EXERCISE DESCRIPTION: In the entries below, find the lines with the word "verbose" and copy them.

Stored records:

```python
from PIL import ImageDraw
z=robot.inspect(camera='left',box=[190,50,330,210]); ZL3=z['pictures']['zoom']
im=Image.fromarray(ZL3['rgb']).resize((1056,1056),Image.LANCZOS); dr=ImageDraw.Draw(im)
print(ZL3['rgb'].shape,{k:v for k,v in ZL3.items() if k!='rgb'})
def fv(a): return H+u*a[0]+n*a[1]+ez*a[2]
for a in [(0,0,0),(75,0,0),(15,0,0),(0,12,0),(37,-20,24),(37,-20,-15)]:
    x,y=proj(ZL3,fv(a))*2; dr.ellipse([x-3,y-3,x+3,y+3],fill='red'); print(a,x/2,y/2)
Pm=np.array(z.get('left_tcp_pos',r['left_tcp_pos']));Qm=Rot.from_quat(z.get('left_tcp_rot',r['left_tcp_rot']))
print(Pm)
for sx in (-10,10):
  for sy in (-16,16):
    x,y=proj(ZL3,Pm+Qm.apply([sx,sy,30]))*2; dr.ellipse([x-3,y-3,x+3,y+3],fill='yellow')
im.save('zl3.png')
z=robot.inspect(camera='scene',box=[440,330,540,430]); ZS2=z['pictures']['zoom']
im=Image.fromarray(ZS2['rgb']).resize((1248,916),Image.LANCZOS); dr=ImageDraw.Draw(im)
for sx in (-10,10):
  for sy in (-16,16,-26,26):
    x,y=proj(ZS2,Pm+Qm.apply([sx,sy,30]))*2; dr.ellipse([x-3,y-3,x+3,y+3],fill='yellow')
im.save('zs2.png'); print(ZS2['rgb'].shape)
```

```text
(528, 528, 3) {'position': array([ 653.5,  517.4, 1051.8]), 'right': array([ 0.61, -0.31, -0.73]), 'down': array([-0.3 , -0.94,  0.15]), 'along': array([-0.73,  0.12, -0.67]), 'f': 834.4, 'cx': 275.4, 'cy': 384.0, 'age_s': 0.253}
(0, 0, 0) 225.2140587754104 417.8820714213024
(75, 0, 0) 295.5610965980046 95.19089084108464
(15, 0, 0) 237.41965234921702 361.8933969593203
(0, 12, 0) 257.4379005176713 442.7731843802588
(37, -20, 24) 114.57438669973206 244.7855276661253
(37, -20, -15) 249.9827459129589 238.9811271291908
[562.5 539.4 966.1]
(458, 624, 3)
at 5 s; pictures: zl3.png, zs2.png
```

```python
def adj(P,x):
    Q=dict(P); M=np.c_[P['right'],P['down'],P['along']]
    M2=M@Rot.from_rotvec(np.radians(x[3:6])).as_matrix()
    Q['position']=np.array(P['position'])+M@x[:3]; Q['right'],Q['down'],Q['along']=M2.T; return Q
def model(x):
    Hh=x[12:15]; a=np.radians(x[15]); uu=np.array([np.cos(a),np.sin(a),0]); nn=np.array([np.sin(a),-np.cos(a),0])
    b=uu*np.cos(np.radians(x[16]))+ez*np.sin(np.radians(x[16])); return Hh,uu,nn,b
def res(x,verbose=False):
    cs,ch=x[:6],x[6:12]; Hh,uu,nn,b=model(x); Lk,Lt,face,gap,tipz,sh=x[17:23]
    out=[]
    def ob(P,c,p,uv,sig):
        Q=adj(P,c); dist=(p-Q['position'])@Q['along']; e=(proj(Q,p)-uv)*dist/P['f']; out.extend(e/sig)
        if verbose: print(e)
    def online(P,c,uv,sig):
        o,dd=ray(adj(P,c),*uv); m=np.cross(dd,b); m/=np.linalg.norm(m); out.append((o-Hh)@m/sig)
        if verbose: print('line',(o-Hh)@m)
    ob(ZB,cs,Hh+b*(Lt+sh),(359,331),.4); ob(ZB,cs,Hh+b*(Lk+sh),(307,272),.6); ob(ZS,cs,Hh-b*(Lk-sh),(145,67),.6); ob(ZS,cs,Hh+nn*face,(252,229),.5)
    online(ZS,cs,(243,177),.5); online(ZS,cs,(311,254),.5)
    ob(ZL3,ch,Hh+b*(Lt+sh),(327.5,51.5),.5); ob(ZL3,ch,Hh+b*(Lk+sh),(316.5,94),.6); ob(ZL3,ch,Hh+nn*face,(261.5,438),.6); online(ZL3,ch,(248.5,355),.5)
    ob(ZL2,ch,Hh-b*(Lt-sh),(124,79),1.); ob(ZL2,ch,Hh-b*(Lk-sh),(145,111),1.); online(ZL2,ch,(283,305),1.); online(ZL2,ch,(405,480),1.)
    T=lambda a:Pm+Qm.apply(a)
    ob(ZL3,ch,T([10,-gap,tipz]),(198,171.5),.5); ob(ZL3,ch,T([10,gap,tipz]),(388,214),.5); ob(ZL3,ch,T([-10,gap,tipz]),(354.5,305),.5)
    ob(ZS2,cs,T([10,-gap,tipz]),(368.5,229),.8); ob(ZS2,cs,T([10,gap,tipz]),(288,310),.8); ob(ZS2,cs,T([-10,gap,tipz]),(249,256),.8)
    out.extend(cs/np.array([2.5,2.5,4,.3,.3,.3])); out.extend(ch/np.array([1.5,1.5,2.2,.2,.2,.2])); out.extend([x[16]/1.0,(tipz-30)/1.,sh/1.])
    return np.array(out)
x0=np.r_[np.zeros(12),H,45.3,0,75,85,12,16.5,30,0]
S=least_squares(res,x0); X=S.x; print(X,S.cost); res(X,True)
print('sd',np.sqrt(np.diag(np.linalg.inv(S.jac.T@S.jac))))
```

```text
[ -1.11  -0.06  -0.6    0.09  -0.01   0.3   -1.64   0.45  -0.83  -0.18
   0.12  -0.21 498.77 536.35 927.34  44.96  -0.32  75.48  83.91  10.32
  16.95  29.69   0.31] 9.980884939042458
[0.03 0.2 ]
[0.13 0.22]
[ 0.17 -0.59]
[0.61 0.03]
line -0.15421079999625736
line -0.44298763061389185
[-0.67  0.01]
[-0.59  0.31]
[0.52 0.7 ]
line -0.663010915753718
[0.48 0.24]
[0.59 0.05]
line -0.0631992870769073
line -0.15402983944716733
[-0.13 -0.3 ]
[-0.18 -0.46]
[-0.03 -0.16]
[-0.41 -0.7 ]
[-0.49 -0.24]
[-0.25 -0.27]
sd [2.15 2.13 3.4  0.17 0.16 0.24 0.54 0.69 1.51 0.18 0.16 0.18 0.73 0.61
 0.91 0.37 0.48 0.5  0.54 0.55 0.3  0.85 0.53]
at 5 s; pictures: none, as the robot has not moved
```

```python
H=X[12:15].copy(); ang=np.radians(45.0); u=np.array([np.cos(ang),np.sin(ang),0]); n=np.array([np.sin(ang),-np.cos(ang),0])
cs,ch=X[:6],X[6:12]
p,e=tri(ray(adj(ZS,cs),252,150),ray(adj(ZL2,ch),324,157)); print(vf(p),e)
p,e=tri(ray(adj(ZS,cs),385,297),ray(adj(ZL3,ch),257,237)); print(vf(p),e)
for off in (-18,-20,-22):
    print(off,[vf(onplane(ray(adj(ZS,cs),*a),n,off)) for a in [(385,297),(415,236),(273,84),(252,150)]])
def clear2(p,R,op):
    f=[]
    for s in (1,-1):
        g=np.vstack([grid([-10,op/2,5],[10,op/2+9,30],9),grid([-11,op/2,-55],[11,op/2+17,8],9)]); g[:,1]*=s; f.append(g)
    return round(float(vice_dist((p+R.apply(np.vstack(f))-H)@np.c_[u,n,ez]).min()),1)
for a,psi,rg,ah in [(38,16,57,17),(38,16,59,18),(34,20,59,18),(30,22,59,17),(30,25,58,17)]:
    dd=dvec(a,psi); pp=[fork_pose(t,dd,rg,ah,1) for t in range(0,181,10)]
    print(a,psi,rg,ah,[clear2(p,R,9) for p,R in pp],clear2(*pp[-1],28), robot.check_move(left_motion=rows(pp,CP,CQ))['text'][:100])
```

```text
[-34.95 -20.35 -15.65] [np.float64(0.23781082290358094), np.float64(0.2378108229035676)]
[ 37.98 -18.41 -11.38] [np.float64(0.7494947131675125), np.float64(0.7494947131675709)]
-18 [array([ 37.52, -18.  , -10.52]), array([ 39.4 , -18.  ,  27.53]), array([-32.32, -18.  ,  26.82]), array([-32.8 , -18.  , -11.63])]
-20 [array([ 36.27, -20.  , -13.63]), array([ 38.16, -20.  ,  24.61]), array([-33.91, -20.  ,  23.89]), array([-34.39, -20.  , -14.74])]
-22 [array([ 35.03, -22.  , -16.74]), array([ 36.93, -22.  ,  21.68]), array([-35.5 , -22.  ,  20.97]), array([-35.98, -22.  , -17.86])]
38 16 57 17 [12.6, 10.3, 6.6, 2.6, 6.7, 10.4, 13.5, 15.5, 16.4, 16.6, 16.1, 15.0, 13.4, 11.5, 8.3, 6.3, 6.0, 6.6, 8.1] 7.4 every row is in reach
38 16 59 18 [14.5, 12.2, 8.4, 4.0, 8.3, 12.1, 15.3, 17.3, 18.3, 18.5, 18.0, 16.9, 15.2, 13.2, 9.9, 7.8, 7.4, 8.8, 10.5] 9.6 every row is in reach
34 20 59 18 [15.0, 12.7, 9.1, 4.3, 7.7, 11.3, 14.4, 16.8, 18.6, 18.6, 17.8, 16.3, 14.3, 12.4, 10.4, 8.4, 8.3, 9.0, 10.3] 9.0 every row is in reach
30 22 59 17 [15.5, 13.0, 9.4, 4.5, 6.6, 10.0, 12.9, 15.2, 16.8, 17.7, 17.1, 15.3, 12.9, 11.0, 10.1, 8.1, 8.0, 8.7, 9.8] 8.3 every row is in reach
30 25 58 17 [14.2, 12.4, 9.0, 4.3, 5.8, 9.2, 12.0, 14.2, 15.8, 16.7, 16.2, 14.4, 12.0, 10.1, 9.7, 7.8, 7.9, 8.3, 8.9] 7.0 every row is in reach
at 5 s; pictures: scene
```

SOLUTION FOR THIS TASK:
def res(x,verbose=False):
        if verbose: print(e)
        if verbose: print('line',(o-Hh)@m)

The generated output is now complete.